Today is the beginning of our National Football League season in the U.S. so I will be glued to the tv for part of the day and later in the afternoon may take a short motorcycle ride to dinner somewhere.
I will not drink. I have too much time, work and emotion invested in my sobriety to throw it away because of a few days of craving.
I am in the midst of life changes on several fronts and cannot afford to screw things up by reintroducing alcohol into the mix. That would just be a horrible way to end this story
No worrys or apologies needed. I'll get you on the line soon. It all seems pretty normal to me. You've been through the ringer, and you have to be emotionally shot. Add your friend's going to Italy and some emptyness or lonliness, and the craving isn't so surprising.
Sober 1 year or 30, your still human, and the same things still make you tick. Who wouldn't sit back after all that and not think a drink sure would taste good? But we know it wouldn't be one drink, and it wouldn't be that good, and it's just not worth messing with. Life is just so much easier and better without it. Why F$%k it all up for a drink?
Your friend will be back soon, keep yourself well until she gets home, and reach out to friends when you need to. BUT DON'T DRINK! Now get up, go out to the garage and tinker with the new bike. Change the oil, wash it and wax it, hook up the GPS, whatever....
Just keep yourself moving and busy with everyday life stuff for awhile until this passes.
I'll see you back here in a couple of months when I hit my first year sober!
Just one word of advice from this corner: don't screw it up!
LOLOLOL. Thank you Susan. No reason to beat around the proverbial bush, just come out and say it.
I do not know where this relationship is going but so far it has been very good for both of us, I think.
I'm not sure what caused me to lose my way for the last couple of years in the relationships with the opposite sex arena, but lose my way I did. I was not honorable in dealing with my marriage and others and have hurt people who didn't deserve it.Besides all the doctors I've dealt with in the last few months, I have continued to see my therapist and belong to a men's group dealing with intimacy. So, I am doing my best not to screw it up. She is a wonderful woman and deserves to have a sober, honest and honorable companion and I'm doing my best to provide that.

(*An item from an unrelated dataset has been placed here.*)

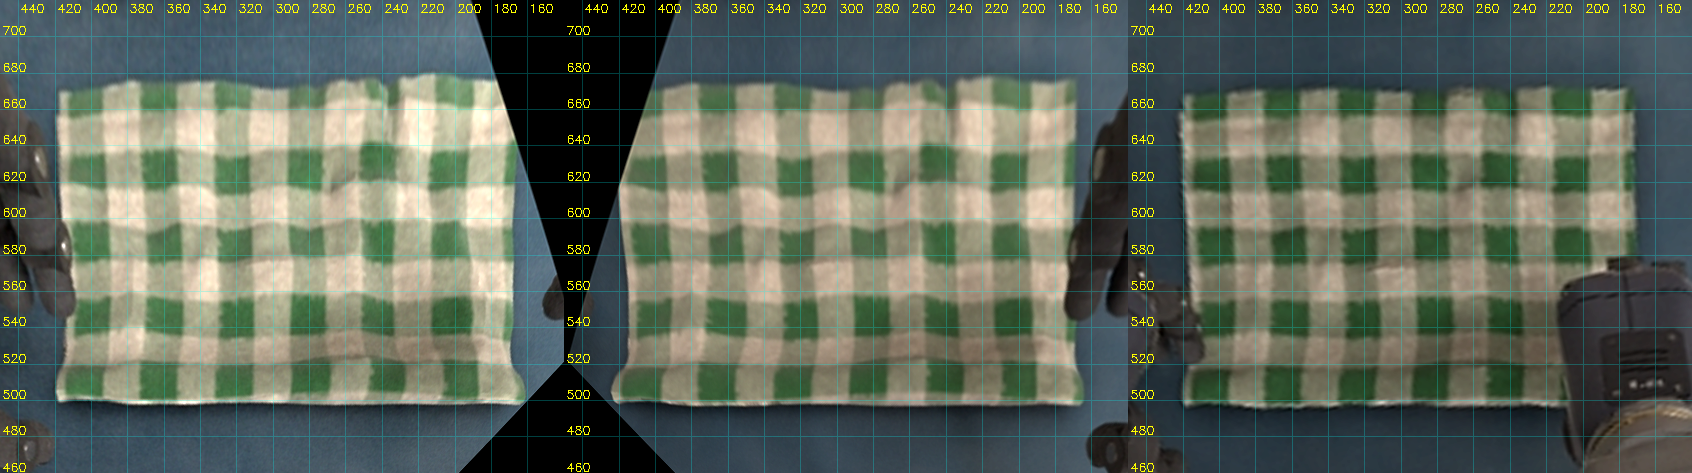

Bob, I am so happy to hear you're doing well and looking at finishing up a sober year. That is wonderful.
Life is just so much easier and better without it. Why F$%k it all up for a drink?
And that is precisely why I won't f*ck it up. I have been sober long enough to know that cravings are no more than thoughts and they will pass. However, damn they can be annoying.
I struggled with them for three days but things seem to be easing up now so onward we go.
I'll be waiting to hear that one sober year announcement. I'm very proud of you. I know it has not always been easy.